20 In my opinion, the insured has demonstrably failed to identify properly the important new issue which it now seeks to rely on at the trial commencing next week.
21 In my view, it could not reasonably have been thought, having regard to the degree of contest evident between the parties, that the insurer would simply consent to the admission of Dr Hampshire's report, unheralded and unflagged as it was, even if the full version had been served on 24 December. In Aon Risk Services Australia Limited v The Australian National University (2009) 239 CLR 175 at 211 [92]-[93], Gummow, Hayne, Crennan, Kiefel and Bell JJ observed that the principles of case management are now an accepted aspect of the system of civil justice administer by courts in Australia. They said that it had been recognised some time ago by courts in this country and elsewhere in the common law world that a different approach was required to tackle the problems of delay and cost in the litigation process. They observed that the achievement of a just, but timely, and cost-effective resolution of dispute has an effect upon the court and upon other litigants.
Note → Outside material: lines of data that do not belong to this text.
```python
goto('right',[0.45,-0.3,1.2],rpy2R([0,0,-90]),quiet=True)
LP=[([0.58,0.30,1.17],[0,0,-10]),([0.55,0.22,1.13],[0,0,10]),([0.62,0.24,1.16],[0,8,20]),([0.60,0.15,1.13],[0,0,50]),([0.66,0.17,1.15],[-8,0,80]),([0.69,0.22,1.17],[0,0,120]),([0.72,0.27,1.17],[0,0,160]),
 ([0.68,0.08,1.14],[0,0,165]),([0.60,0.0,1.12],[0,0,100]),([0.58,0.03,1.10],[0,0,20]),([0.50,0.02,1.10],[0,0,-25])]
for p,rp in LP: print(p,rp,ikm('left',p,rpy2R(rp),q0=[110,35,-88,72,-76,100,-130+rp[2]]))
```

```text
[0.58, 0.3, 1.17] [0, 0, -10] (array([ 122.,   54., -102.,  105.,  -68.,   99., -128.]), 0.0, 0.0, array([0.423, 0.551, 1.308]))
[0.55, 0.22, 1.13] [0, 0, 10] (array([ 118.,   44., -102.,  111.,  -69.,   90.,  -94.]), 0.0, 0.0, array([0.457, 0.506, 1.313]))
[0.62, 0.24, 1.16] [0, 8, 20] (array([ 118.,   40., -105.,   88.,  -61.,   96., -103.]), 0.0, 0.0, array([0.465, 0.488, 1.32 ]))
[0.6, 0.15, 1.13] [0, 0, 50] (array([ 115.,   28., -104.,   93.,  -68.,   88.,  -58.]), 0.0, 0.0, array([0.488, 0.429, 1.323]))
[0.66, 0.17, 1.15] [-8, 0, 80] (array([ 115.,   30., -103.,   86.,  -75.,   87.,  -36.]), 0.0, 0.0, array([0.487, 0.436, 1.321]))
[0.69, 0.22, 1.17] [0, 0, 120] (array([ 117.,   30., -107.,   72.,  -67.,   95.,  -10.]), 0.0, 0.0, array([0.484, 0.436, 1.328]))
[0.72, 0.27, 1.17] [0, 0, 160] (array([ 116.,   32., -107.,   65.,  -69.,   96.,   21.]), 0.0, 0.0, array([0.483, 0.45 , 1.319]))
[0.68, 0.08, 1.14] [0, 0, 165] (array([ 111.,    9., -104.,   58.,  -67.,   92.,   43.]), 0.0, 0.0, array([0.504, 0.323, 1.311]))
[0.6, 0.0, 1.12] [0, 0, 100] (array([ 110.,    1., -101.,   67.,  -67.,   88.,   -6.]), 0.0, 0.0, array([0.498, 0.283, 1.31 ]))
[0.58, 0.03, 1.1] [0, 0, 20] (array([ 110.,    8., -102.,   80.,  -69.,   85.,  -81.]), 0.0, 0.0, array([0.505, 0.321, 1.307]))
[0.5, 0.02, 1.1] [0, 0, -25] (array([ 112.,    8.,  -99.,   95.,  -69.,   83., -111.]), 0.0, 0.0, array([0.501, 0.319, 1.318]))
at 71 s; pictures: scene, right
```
22 The explanation that there was a psychiatric reason why Mrs O'Shannassy behaved in the way she did that could be possibly inconsistent with the inference which I apprehend the insurer will seek to have drawn, that she was manifesting evidence of intoxication, was clearly a part of the insured's case since, at least, by the time of the directions hearing on 23 October 2009. Because the insured intended to rely on that report then, it should have been made clear that was to happen and proper directions should have been prepared to enable the insurer to have had the opportunity to obtain its own medical evidence to deal with that issue. It is a matter of considerable concern that the Court was not properly informed of this issue being on the table. In my opinion, this was an inappropriate departure from the principles that apply to proper case management and should never have happened. It is a matter that should not be repeated.
23 In the light of what the insurer has put as its preferred course of action, it seems to me that I should make an order in relation to the production of the medical records that it seeks and refuse the adjournment application, leaving it to the trial to determine whether, and to what extent, any evidence of the kind raised by Dr Hampshire's report may be deployed in evidence.
I certify that the preceding twenty-three (23) numbered paragraphs are a true copy of the Reasons for Judgment herein of the Honourable Justice Rares.